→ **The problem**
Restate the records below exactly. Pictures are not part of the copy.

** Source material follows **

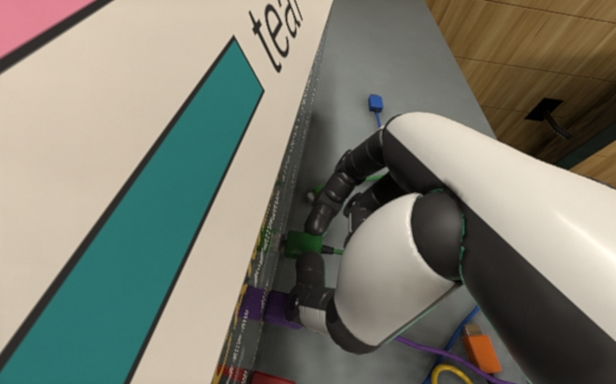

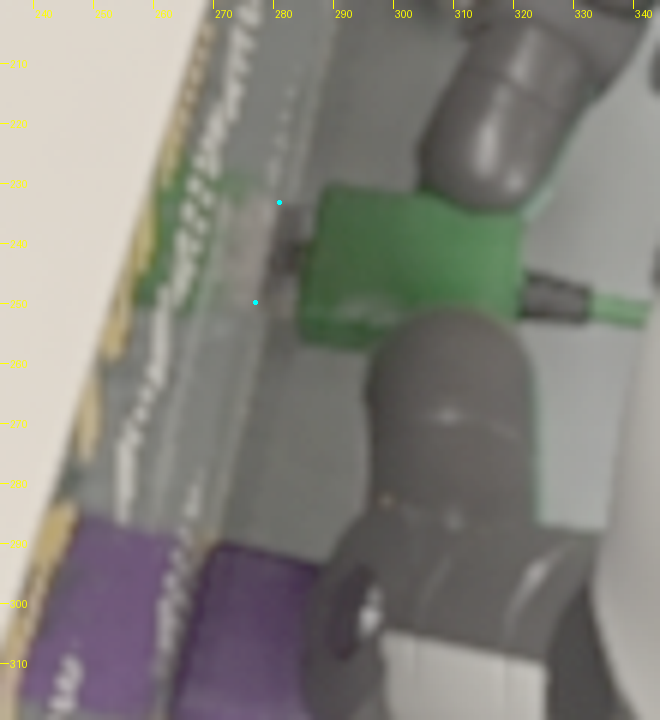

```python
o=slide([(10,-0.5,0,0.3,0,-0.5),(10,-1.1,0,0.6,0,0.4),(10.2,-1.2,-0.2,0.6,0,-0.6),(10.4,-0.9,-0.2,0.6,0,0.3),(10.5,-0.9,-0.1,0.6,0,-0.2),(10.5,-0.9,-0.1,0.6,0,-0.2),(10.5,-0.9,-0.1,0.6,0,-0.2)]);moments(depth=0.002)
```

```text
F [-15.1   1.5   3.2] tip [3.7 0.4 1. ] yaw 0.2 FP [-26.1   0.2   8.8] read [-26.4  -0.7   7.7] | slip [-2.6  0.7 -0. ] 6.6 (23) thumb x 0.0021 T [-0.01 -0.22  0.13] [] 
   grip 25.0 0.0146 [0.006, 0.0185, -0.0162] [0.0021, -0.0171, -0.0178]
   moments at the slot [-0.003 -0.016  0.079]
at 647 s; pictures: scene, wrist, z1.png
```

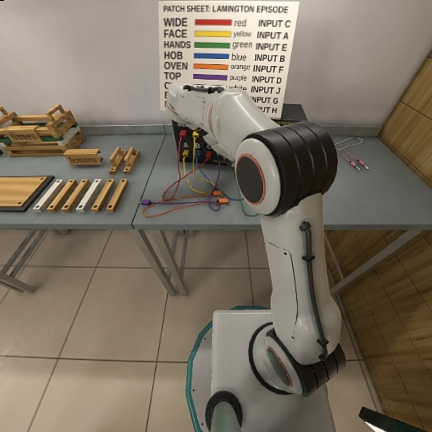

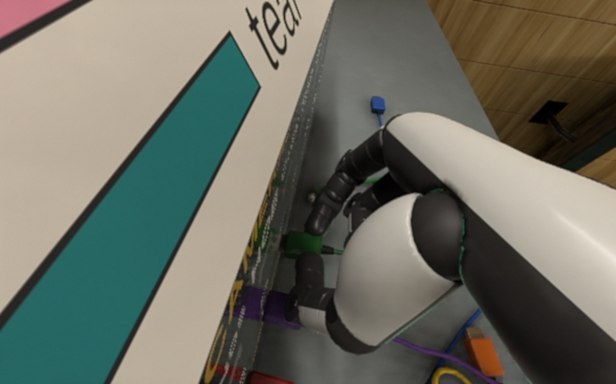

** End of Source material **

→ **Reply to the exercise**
```python
o=slide([(10,-0.5,0,0.3,0,-0.5),(10,-1.1,0,0.6,0,0.4),(10.2,-1.2,-0.2,0.6,0,-0.6),(10.4,-0.9,-0.2,0.6,0,0.3),(10.5,-0.9,-0.1,0.6,0,-0.2),(10.5,-0.9,-0.1,0.6,0,-0.2),(10.5,-0.9,-0.1,0.6,0,-0.2)]);moments(depth=0.002)
```

```text
F [-15.1   1.5   3.2] tip [3.7 0.4 1. ] yaw 0.2 FP [-26.1   0.2   8.8] read [-26.4  -0.7   7.7] | slip [-2.6  0.7 -0. ] 6.6 (23) thumb x 0.0021 T [-0.01 -0.22  0.13] [] 
   grip 25.0 0.0146 [0.006, 0.0185, -0.0162] [0.0021, -0.0171, -0.0178]
   moments at the slot [-0.003 -0.016  0.079]
at 647 s; pictures: scene, wrist, z1.png
```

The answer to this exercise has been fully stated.